1. Reranking: This is yet another AI step that takes up some time. It is made to reorder (rerank) pieces of text given a query. Common ones are VoyageAI, ColBERT, and BGE reranker. We give the reranker all the knowledge we found, and as a query we use the goal. Then we select the highest-scoring reranked pieces of text and return them. This step adds more latency. If we use a hosted solution, it will be around 300ms. Cost is very low but still needs to be considered.
2. Round robin and exponential decay: This does not include another AI and uses heuristics, hoping to include the best results of each query. The goal and query 1 are the most important, so we will allocate 50% of the available space and fill it with those (say we have a limit of 20 pieces of text, then we want to pick 10 from the results of the goal and query 1).

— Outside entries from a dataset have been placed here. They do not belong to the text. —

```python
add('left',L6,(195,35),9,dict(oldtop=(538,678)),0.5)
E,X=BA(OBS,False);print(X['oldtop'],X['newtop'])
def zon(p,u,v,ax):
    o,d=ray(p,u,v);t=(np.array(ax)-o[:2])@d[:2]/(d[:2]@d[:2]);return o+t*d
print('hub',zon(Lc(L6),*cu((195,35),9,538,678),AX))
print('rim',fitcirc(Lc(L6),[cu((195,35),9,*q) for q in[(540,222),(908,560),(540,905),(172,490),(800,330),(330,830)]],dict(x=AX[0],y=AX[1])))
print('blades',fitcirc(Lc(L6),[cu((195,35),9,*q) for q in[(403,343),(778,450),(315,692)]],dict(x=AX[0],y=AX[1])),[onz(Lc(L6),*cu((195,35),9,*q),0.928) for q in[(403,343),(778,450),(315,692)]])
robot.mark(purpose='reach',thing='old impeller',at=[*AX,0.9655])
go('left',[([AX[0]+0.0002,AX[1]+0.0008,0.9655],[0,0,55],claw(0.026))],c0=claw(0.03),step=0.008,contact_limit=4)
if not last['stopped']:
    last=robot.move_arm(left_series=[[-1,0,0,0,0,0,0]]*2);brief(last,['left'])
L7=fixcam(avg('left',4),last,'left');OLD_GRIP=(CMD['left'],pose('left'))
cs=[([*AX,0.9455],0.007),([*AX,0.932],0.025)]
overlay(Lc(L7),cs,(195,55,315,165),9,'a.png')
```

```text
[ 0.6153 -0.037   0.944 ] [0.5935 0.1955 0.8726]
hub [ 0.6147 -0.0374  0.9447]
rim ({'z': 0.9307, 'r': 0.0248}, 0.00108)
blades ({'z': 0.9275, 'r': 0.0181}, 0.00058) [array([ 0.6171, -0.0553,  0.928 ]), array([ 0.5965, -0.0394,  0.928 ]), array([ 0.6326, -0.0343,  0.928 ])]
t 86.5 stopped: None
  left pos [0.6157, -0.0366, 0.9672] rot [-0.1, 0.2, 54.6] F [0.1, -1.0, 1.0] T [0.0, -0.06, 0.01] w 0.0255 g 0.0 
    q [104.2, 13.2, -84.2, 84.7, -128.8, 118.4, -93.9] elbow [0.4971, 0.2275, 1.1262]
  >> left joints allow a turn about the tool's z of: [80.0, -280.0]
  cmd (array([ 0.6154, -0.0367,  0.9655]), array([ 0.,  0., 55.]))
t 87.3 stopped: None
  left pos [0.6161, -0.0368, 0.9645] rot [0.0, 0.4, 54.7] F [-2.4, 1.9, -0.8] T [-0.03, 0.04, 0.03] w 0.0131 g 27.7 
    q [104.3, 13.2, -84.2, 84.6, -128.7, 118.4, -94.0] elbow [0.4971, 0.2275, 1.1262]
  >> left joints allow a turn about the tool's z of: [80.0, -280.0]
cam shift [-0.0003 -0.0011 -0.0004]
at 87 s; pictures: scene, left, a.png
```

Then for the remaining queries, we have 10 pieces left to fill. In our example we had queries 2 and 3, so we could decide to pick the best 5 from queries 2 and 3, or we can use exponential decay to pick fewer items the more queries were generated. We could pick 6 from query 2 and 4 from query 3, etc.

Or… you can combine both of them together, doing first step 2 and then step 1. You can mix and match every level to increase retrieval quality.

Final thoughts

At discerns.ai, I decided to go with Level 2.5 for things that require low latency like voice calls, and Level 3 for textual conversations or all use cases that need more in-depth knowledge. As the initial steps for Level 2.5 and Level 3 are similar, you can make the LLM decide if the question needs more in-depth search or if it can be easily answered. This is yet again another heuristic, but it could improve the experience!